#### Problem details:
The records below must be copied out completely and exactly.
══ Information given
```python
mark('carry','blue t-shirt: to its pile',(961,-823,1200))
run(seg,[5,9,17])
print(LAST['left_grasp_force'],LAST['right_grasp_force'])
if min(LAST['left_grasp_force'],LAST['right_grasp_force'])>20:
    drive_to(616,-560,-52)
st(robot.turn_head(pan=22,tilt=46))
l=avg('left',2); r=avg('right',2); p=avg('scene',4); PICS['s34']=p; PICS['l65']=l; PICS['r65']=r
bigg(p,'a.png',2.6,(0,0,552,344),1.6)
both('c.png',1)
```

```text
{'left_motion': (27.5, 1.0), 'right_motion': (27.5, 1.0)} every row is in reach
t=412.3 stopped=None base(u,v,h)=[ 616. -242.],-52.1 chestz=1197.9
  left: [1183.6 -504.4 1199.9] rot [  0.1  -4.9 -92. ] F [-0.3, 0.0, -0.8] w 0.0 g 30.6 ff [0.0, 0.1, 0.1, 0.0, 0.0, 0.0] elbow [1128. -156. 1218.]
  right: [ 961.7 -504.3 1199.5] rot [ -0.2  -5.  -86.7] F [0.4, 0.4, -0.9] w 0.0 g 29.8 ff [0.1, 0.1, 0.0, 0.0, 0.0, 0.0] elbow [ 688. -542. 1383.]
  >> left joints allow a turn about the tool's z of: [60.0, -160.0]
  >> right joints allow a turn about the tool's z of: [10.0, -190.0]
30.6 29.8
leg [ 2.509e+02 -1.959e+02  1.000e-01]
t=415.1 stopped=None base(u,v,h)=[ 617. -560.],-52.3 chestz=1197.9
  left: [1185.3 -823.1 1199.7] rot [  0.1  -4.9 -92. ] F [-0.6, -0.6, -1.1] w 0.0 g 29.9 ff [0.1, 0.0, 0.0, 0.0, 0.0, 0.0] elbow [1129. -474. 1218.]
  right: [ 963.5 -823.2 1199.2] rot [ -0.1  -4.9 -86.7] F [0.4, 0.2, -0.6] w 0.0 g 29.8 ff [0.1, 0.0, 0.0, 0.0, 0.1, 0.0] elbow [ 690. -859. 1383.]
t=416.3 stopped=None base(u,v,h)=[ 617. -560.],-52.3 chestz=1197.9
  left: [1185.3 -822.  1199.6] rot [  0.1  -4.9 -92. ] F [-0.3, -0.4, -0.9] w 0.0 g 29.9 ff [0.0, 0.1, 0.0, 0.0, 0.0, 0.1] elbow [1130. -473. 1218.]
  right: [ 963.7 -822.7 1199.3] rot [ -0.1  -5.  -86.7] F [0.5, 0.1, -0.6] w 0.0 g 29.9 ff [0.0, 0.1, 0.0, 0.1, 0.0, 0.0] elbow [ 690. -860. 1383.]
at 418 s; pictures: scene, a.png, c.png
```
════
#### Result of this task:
```python
mark('carry','blue t-shirt: to its pile',(961,-823,1200))
run(seg,[5,9,17])
print(LAST['left_grasp_force'],LAST['right_grasp_force'])
if min(LAST['left_grasp_force'],LAST['right_grasp_force'])>20:
    drive_to(616,-560,-52)
st(robot.turn_head(pan=22,tilt=46))
l=avg('left',2); r=avg('right',2); p=avg('scene',4); PICS['s34']=p; PICS['l65']=l; PICS['r65']=r
bigg(p,'a.png',2.6,(0,0,552,344),1.6)
both('c.png',1)
```

```text
{'left_motion': (27.5, 1.0), 'right_motion': (27.5, 1.0)} every row is in reach
t=412.3 stopped=None base(u,v,h)=[ 616. -242.],-52.1 chestz=1197.9
  left: [1183.6 -504.4 1199.9] rot [  0.1  -4.9 -92. ] F [-0.3, 0.0, -0.8] w 0.0 g 30.6 ff [0.0, 0.1, 0.1, 0.0, 0.0, 0.0] elbow [1128. -156. 1218.]
  right: [ 961.7 -504.3 1199.5] rot [ -0.2  -5.  -86.7] F [0.4, 0.4, -0.9] w 0.0 g 29.8 ff [0.1, 0.1, 0.0, 0.0, 0.0, 0.0] elbow [ 688. -542. 1383.]
  >> left joints allow a turn about the tool's z of: [60.0, -160.0]
  >> right joints allow a turn about the tool's z of: [10.0, -190.0]
30.6 29.8
leg [ 2.509e+02 -1.959e+02  1.000e-01]
t=415.1 stopped=None base(u,v,h)=[ 617. -560.],-52.3 chestz=1197.9
  left: [1185.3 -823.1 1199.7] rot [  0.1  -4.9 -92. ] F [-0.6, -0.6, -1.1] w 0.0 g 29.9 ff [0.1, 0.0, 0.0, 0.0, 0.0, 0.0] elbow [1129. -474. 1218.]
  right: [ 963.5 -823.2 1199.2] rot [ -0.1  -4.9 -86.7] F [0.4, 0.2, -0.6] w 0.0 g 29.8 ff [0.1, 0.0, 0.0, 0.0, 0.1, 0.0] elbow [ 690. -859. 1383.]
t=416.3 stopped=None base(u,v,h)=[ 617. -560.],-52.3 chestz=1197.9
  left: [1185.3 -822.  1199.6] rot [  0.1  -4.9 -92. ] F [-0.3, -0.4, -0.9] w 0.0 g 29.9 ff [0.0, 0.1, 0.0, 0.0, 0.0, 0.1] elbow [1130. -473. 1218.]
  right: [ 963.7 -822.7 1199.3] rot [ -0.1  -5.  -86.7] F [0.5, 0.1, -0.6] w 0.0 g 29.9 ff [0.0, 0.1, 0.0, 0.1, 0.0, 0.0] elbow [ 690. -860. 1383.]
at 418 s; pictures: scene, a.png, c.png
```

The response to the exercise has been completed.